Officials from two different parts of the Obama administration have now sent strong public signals to the Israelis that J Street needs to be treated respectfully. Will Israeli Ambassador Michael Oren’s bosses get the message? Or will they keep insisting that he snub and insult J Street and, by extension, the vast numbers of American Jews and other Americans who support its positions?
According to Haaretz:
Remarks by Israel’s ambassador to the United States, Michael Oren, against the liberal Jewish lobby J Street were “most unfortunate” according to Hannah Rosenthal, head of the U.S. administration’s Office to Monitor and Combat Anti-Semitism.
In an interview with Haaretz in Jerusalem, where Rosenthal was the administration’s envoy to the Foreign Ministry’s Global Forum for Combating Anti-Semitism, Rosenthal, who once served on J street’s board of directors, said she opposes blurring the lines between anti-Semitism and criticism of Israel…
…Rosenthal, who also served on the board of directors of left-wing group Americans for Peace Now, said she believed Oren “would have learned a lot” if he had participated in J Street’s conference.
“I came away realizing what a generational divide there is and I don’t know how it is in Israel. Young people want to be part of the discussion, they feel they have fresh ideas and they feel that we have to end the stalemate,” she said.
Rosenthal strongly believes that new and different voices need to be heard regarding Israel in the American Jewish community.

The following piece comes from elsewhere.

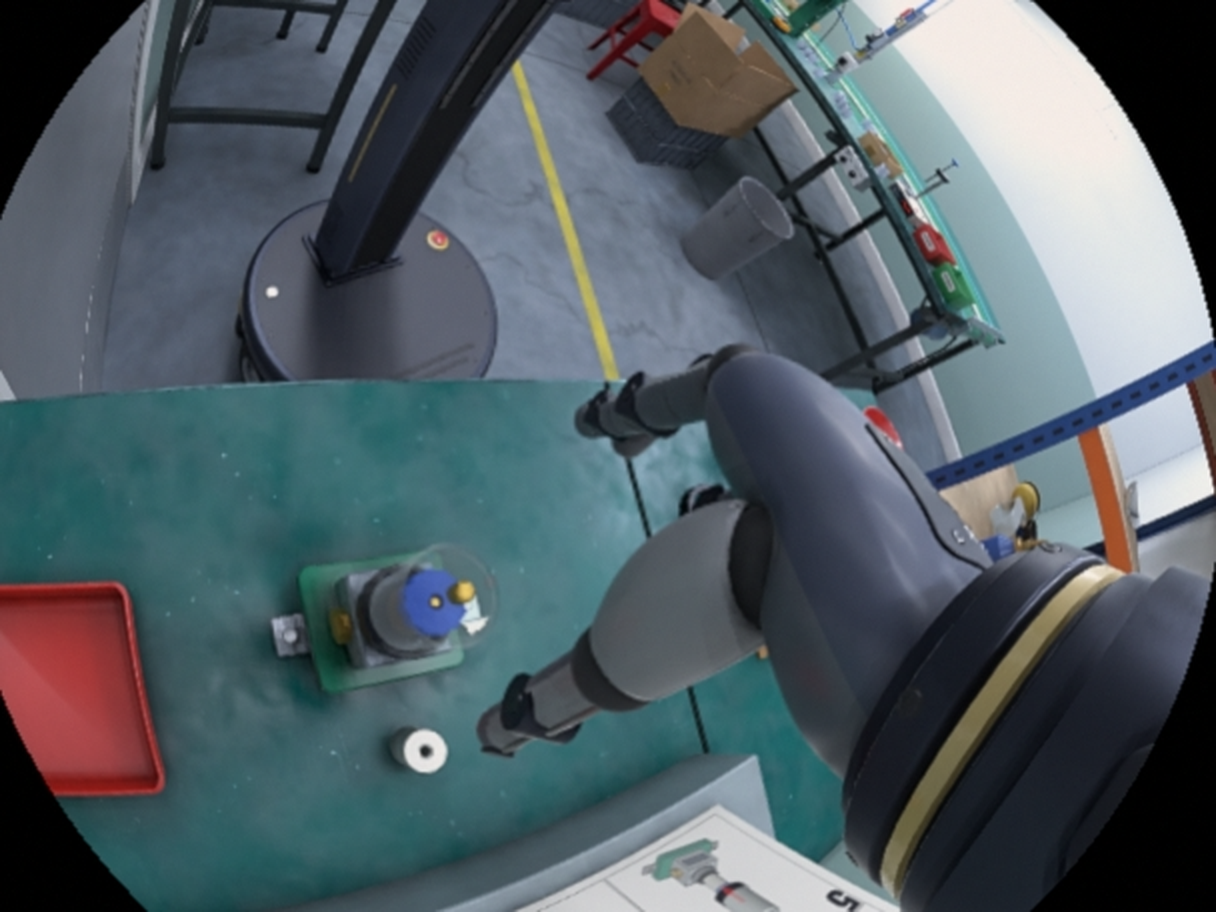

“We need to have as many people coming together to try and put an end to this crisis, the matzav [situation] can not continue – it’s unacceptable and that’s why I always paid my membership to AIPAC, but I have always paid my membership to Americans for Peace Now – because they all need to be supported and they all need to be at the table.”
Her remarks sent the same message as the one conveyed by Obama’s National Security Advisor, General James Jones, who gave the keynote address at the J Street conference and pointedly stated that the administration would be there the next time J Street convened.
Oren probably wishes he were not caught in the crossfire of an American Jewish culture war, in which some of the same right wingers who panned J Street came out against Hannah Rosenthal’s appointment, calling her an “anti-Israel lobbyist.” While my previous post came down hard on the Ambassador, he is a government employee and is clearly not a free agent in this matter.
Avigdor Lieberman’s Foreign Ministry is trying to step up efforts to make Israel’s case to the world and win over those who are hostile to the Jewish state. It ought to give its ambassador the green light to stop fomenting hostility within a segment of the American Jewish community that is friendly to Israel, and within the American government itself.